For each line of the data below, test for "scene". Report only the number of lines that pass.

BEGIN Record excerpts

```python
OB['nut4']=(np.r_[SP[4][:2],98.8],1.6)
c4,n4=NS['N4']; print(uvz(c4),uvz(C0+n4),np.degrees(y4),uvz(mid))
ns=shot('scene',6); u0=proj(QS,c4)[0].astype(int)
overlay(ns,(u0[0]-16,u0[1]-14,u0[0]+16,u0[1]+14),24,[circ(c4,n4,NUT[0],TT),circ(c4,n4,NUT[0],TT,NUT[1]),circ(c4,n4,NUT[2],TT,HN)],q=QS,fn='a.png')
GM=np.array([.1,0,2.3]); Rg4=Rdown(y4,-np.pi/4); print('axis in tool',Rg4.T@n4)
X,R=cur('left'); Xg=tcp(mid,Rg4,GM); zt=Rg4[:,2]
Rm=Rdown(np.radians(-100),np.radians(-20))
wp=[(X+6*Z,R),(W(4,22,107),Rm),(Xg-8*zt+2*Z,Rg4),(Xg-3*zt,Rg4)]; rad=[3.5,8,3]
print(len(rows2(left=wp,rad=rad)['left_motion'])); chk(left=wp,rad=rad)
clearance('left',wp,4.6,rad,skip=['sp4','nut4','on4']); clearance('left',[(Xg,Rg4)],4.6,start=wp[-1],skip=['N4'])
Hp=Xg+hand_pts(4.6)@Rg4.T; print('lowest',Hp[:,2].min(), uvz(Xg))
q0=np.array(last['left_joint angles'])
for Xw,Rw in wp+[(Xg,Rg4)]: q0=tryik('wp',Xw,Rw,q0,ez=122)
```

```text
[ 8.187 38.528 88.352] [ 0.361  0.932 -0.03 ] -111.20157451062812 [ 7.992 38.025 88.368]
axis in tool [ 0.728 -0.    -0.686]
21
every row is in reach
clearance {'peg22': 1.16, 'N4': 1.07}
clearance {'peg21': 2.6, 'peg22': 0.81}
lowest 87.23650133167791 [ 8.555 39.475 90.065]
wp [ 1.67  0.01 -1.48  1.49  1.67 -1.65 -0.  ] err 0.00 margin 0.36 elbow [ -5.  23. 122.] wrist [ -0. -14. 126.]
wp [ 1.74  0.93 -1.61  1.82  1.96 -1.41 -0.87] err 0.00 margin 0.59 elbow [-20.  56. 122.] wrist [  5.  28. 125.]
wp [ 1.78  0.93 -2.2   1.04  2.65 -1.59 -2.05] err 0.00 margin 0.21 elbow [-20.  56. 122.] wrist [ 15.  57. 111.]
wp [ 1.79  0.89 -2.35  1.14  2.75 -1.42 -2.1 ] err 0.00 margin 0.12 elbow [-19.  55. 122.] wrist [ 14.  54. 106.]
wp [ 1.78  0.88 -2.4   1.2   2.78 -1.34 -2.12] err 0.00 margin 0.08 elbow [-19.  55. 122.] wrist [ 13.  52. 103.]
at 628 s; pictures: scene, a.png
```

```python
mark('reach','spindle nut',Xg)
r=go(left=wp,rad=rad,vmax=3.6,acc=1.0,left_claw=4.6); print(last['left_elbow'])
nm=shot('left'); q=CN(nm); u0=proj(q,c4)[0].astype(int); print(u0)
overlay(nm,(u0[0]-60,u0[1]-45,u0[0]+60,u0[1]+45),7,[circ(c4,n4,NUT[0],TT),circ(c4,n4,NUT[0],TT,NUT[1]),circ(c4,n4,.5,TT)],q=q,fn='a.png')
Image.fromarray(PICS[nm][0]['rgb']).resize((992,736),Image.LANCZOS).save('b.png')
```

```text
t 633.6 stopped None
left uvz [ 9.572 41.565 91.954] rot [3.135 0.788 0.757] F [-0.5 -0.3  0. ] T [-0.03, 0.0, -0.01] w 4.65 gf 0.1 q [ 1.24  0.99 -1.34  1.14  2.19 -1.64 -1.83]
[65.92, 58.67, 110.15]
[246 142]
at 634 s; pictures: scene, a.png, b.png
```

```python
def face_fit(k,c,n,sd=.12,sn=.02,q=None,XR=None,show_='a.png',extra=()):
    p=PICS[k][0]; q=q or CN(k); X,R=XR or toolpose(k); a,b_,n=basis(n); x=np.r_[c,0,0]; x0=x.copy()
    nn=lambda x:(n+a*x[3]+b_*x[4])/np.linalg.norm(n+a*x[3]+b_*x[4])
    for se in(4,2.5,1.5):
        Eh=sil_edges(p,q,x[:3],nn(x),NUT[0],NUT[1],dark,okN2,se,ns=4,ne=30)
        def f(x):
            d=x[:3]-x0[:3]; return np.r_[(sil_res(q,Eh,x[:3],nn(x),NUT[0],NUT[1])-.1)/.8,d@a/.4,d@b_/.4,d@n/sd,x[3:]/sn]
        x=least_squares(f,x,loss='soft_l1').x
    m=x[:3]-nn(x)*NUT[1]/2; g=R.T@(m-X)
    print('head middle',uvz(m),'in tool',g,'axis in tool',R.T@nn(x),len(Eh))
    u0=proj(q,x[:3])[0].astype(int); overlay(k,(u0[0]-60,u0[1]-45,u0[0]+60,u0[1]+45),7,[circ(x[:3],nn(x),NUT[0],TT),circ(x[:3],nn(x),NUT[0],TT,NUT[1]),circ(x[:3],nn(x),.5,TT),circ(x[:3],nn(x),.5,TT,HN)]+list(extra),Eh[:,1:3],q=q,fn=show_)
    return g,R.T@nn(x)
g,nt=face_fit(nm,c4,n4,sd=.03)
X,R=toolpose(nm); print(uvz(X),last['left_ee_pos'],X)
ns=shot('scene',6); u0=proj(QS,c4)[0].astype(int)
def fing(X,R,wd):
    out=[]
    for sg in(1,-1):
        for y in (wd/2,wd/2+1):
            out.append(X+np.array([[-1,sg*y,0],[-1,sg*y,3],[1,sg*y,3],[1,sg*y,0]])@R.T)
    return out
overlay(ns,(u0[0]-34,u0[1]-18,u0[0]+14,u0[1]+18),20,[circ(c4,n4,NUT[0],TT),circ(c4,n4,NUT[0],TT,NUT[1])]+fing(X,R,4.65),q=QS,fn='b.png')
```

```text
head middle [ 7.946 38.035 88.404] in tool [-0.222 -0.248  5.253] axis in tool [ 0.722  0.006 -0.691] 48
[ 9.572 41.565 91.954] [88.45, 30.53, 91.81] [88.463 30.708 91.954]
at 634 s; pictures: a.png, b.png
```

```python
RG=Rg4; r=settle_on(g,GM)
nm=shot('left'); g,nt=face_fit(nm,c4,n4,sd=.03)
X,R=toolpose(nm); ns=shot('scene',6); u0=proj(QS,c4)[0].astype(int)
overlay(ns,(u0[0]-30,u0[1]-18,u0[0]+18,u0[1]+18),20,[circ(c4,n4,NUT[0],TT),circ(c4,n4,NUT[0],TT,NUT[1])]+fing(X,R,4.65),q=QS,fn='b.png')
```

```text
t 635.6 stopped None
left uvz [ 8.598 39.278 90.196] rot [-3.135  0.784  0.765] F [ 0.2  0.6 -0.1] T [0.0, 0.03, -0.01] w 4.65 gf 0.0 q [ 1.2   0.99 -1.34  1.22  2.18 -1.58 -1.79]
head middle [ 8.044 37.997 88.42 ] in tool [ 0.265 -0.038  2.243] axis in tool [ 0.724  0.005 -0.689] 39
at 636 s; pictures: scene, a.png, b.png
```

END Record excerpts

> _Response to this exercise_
6